Bach’s music is so evocative that it has been used in several movies over the decades. A few of the dozens of movies that have utilized The Genius of Eisenach's music are Dr. Jekyll and Mr. Hyde (1931), Fantasia (1940), 20,000 Leagues Under the Sea (1954), The Great Race (1965), Love Story (1970), The Godfather (1972), A Bridge Too Far (1977), The Money Pit (1986), Die Hard (1988), The Silence of the Lambs (1991), The Pelican Brief (1993), Mr. Holland's Opus (1995), Trainspotting (1996), The English Patient (1996), James and the Giant Peach (1996), Runaway Bride (1999), The Talented Mr. Ripley (1999), Meet the Parents (2000), Unbreakable (2000), Minority Report (2002), Spider-Man 2 (2004), August Rush (2007), Annie (2014), Spotlight (2015), Ready Player One (2018), Oceans 8 (2018), Little Women (2019), The French Dispatch (2021), and When You Finish Saving the World (2023).
In 1979, Douglas Hofstadter won the Pulitzer prize for general nonfiction for his book Gödel, Escher, Bach: An Eternal Golden Braid. In it, he discusses Bach at length, including the mind-boggling complexity of his compositions — how he would weave the same general theme throughout the various voices (instruments) used in the song, albeit not just with simple harmony, but by playing the melody backward and playing it at different tempos.

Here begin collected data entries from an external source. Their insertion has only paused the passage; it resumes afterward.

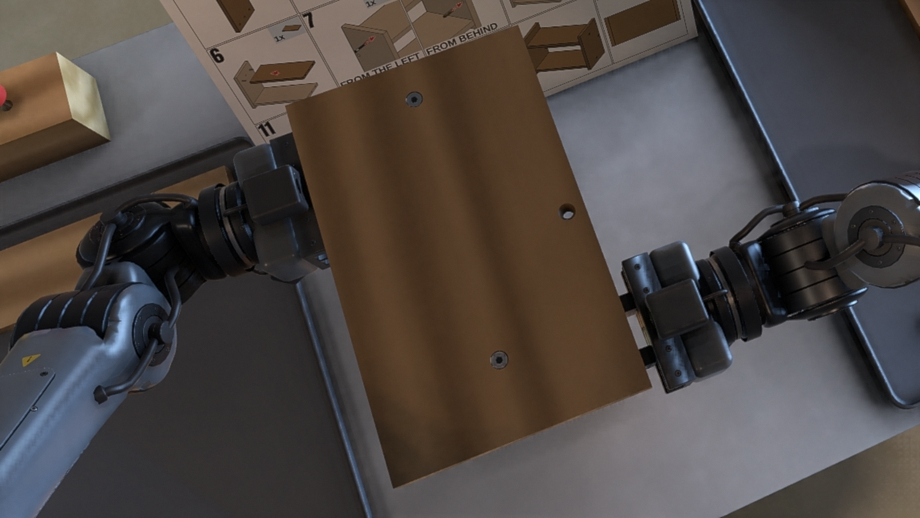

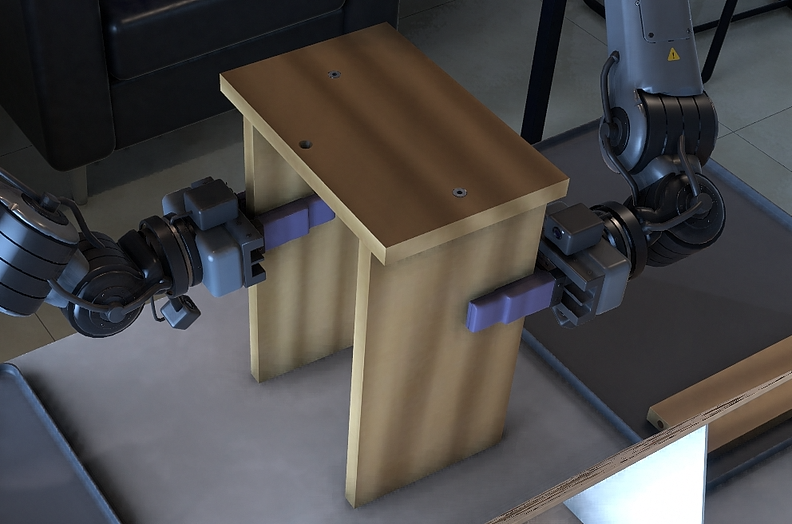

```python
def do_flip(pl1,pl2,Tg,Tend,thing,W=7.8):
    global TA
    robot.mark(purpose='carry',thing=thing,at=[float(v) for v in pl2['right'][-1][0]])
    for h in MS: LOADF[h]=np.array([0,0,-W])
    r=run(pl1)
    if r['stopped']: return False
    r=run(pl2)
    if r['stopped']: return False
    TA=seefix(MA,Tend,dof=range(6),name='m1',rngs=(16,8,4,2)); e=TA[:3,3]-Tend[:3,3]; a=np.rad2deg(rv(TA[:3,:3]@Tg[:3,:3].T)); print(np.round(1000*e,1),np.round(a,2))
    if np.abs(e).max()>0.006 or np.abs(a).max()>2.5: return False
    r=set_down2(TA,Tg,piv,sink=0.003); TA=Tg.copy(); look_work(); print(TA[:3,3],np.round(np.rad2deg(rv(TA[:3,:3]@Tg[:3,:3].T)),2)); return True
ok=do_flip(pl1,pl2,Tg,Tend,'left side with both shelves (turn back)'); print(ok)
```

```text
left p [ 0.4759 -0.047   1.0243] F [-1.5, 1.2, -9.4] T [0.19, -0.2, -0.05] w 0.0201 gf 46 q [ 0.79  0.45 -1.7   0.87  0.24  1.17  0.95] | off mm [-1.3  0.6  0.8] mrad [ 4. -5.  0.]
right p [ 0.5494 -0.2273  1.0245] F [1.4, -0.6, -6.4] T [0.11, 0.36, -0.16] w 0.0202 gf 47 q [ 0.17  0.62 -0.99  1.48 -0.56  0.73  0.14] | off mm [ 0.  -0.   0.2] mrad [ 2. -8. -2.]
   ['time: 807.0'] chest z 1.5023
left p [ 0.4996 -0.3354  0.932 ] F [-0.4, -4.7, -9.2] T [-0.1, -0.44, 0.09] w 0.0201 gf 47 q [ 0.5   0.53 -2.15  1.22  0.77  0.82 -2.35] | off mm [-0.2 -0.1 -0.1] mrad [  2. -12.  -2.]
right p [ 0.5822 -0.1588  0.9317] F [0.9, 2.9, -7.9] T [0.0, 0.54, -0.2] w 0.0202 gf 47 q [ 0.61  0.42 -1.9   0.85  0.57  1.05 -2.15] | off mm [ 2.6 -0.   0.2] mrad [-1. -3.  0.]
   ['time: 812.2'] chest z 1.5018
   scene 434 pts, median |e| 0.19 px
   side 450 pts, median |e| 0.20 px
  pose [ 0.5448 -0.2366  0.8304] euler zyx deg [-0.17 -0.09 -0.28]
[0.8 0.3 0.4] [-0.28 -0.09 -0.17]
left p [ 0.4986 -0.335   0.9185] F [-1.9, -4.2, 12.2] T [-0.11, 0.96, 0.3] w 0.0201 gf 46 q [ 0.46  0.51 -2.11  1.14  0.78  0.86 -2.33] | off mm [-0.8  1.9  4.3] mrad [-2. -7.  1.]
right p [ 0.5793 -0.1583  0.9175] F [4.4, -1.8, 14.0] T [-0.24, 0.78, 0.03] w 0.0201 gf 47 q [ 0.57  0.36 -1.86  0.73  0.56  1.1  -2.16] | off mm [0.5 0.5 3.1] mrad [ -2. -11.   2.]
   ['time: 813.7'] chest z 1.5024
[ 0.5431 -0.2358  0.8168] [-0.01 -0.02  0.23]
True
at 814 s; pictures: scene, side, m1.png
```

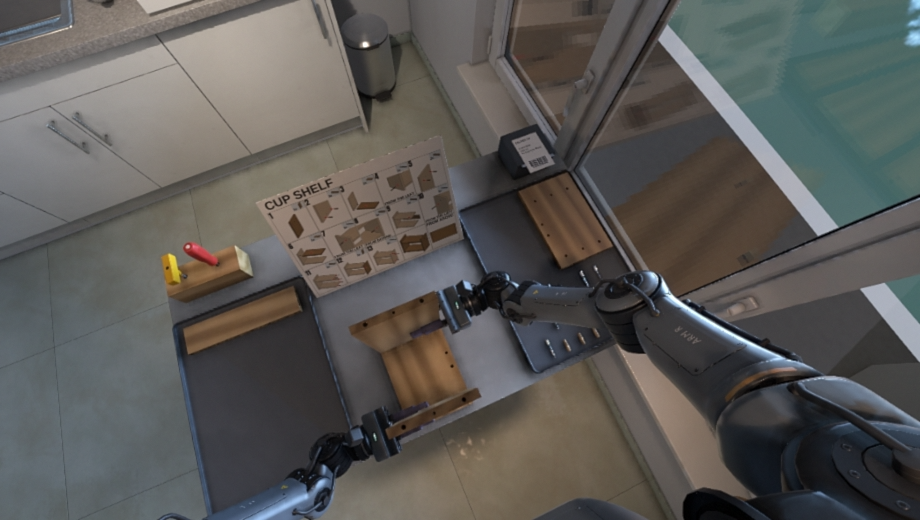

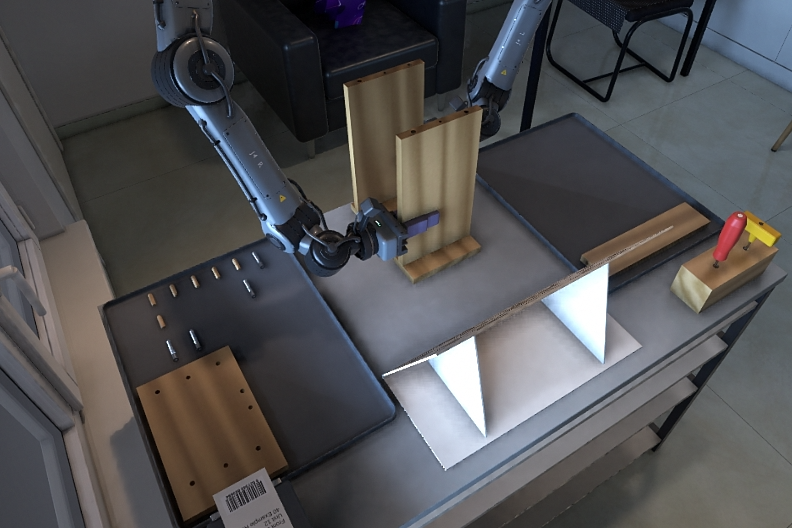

Now, any composer could do this; they could “work it out” — but how many could do those things and make them sound good, rather than contrived, boring, and “clashy” (for lack of a better word)? I don’t know if there is anyone besides Bach who could accomplish that. On that score, I’m from Missouri (the “Show Me State”) at any rate.
Although musicologists and sociologists have estimated Bach’s IQ was “only” 165 (barely in the “exceptionally gifted range” according to the chart here), I have to assume his creative IQ and musical IQ were at least in the 200s.

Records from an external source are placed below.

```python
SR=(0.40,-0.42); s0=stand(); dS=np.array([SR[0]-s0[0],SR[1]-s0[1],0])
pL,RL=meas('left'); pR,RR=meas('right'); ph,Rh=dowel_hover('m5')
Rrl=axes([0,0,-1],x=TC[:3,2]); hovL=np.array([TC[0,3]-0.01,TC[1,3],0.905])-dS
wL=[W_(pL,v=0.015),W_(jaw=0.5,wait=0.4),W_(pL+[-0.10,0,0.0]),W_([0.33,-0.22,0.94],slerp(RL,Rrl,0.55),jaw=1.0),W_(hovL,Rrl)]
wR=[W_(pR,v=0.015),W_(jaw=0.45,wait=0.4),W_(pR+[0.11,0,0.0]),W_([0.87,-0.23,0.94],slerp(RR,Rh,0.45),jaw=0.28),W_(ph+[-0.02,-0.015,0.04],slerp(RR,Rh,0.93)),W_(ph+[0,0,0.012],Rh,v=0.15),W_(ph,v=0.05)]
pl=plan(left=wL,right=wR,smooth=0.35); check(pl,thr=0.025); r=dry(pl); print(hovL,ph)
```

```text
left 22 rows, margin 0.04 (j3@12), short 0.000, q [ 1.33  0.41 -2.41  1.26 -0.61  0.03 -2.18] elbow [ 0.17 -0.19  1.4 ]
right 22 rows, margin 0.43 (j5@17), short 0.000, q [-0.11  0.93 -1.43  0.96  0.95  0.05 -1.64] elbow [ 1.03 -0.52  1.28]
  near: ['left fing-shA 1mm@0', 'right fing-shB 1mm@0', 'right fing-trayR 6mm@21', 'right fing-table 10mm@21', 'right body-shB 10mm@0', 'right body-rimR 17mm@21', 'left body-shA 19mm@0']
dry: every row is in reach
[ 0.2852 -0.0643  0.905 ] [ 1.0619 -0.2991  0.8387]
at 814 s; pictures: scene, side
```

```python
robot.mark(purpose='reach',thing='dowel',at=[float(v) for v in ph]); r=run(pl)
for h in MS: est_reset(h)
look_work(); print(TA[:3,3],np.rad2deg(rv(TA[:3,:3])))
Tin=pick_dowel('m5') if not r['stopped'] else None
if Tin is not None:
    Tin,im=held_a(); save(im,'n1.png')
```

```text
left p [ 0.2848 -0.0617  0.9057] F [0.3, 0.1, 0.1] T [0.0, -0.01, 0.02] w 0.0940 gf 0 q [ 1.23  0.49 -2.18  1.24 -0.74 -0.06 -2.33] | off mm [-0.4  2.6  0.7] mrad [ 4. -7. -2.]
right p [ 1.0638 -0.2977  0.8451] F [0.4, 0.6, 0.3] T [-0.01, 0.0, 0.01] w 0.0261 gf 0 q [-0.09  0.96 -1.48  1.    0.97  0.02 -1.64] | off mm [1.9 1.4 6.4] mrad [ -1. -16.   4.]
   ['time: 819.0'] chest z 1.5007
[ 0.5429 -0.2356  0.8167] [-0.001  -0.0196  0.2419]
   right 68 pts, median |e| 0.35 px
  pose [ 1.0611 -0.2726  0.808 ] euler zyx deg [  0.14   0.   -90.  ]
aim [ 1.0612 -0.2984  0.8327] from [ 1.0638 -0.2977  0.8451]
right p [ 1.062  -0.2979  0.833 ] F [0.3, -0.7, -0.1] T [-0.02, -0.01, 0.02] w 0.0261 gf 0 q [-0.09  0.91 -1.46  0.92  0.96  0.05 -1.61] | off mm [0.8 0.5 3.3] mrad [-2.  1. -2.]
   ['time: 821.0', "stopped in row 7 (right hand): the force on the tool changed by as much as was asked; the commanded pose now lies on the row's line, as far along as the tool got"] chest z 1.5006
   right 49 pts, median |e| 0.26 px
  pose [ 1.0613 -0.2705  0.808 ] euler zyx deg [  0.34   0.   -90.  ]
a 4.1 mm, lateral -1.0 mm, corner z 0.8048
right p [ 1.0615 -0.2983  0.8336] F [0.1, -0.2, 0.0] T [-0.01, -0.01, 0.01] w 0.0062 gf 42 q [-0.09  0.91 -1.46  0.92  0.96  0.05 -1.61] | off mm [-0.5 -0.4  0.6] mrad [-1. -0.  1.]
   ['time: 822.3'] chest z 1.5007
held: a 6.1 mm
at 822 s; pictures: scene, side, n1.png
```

Here are the youtube videos I mentioned earlier which examine Bach’s music and life:
As my parting gift of unsolicited opinion, I want to state that I love almost all genres of music, from folk to funk, bluegrass to blues and jazz, country to classical, and reggae to rock and rockabilly, with the few exceptions being rap, death metal, and opera. I was glad to hear the following said of Bach in A Passionate Life above: “He didn't write a single opera.” I already knew that the G.O.A.T. wrote no rap or death metal, but I was gratified to hear that he also wasted no time or brain cells on opera.
Did anybody get my visual pun (you’d have to know German)?